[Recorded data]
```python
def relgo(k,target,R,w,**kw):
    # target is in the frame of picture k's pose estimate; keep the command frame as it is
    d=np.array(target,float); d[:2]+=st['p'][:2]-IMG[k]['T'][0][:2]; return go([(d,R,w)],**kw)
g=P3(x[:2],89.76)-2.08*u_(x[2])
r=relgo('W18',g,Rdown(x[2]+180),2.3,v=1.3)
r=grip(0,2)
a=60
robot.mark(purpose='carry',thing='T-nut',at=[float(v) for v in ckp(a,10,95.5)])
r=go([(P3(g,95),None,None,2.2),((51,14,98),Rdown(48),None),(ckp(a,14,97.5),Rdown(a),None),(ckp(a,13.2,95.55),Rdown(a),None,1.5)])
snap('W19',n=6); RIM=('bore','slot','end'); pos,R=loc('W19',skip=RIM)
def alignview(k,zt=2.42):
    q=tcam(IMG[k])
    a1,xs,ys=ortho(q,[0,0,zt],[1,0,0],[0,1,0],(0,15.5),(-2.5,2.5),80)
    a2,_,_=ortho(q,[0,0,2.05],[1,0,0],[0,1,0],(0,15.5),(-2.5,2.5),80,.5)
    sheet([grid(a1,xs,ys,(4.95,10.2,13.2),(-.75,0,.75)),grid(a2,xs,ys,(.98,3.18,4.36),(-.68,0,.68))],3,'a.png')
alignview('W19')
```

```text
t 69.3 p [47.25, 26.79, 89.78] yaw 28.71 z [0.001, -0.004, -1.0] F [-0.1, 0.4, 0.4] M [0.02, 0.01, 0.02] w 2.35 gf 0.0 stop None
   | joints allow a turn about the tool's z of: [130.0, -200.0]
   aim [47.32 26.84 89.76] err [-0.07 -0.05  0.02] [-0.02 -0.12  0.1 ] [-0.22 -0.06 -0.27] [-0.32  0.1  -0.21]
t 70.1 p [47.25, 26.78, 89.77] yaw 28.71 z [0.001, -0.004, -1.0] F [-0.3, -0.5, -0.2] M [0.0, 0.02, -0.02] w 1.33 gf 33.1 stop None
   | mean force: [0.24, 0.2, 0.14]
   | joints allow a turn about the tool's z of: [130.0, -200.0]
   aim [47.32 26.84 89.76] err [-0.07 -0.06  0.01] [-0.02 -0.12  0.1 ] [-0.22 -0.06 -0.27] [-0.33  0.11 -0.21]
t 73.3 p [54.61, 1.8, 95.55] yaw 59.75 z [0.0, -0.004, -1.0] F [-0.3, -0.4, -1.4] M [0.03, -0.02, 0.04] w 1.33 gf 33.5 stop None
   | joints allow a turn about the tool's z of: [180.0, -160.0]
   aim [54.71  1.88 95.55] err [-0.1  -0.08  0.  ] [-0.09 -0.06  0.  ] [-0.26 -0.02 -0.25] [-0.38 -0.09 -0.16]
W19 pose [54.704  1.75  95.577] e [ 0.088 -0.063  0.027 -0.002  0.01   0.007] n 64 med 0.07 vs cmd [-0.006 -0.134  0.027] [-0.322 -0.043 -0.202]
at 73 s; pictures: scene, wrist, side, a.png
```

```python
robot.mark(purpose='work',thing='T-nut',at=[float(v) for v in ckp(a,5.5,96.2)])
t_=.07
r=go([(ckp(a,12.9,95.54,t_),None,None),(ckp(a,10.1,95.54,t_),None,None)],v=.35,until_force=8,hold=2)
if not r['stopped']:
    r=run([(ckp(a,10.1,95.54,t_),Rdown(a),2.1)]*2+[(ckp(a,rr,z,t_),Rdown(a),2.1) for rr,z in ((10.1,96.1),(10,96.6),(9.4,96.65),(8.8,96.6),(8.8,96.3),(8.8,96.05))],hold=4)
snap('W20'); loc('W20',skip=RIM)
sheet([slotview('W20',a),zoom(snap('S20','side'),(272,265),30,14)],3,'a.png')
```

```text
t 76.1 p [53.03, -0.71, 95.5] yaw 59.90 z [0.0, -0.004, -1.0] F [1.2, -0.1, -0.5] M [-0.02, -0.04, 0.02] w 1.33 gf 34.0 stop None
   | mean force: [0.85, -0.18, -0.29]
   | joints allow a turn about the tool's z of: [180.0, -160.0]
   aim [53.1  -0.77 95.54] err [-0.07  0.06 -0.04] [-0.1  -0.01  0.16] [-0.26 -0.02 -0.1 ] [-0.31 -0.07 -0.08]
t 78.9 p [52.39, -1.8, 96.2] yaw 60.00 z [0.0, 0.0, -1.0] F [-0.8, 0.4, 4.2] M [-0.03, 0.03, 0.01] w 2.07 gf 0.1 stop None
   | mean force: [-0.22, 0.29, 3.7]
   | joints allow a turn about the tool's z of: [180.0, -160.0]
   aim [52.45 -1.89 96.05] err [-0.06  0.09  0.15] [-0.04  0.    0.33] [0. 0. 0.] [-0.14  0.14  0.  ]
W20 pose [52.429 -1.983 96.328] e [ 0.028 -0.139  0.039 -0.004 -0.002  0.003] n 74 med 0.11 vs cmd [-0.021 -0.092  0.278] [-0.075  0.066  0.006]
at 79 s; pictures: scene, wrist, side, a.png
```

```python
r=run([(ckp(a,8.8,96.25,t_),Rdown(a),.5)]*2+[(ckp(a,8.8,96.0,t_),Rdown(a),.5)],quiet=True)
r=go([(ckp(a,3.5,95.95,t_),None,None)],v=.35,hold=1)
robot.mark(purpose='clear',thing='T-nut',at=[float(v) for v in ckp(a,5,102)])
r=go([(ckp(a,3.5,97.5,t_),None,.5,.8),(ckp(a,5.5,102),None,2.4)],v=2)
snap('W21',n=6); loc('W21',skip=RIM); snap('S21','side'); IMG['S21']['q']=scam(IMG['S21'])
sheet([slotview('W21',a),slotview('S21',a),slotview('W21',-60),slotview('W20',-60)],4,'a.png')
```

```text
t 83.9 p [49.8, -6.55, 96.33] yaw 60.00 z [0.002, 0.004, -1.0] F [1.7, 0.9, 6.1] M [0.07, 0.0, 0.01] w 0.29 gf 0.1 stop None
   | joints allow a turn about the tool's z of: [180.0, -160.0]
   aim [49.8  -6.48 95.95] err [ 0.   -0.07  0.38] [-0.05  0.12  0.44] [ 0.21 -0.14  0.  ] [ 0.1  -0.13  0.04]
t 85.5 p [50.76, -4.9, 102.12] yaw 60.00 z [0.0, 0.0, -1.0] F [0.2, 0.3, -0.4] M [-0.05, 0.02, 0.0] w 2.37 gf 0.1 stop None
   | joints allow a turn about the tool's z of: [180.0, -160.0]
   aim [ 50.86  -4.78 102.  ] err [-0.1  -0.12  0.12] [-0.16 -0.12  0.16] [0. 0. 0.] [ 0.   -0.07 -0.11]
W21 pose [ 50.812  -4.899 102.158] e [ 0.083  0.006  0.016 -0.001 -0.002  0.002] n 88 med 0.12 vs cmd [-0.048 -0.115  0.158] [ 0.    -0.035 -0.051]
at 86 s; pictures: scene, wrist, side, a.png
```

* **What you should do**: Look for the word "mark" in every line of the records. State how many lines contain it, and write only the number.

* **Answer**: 3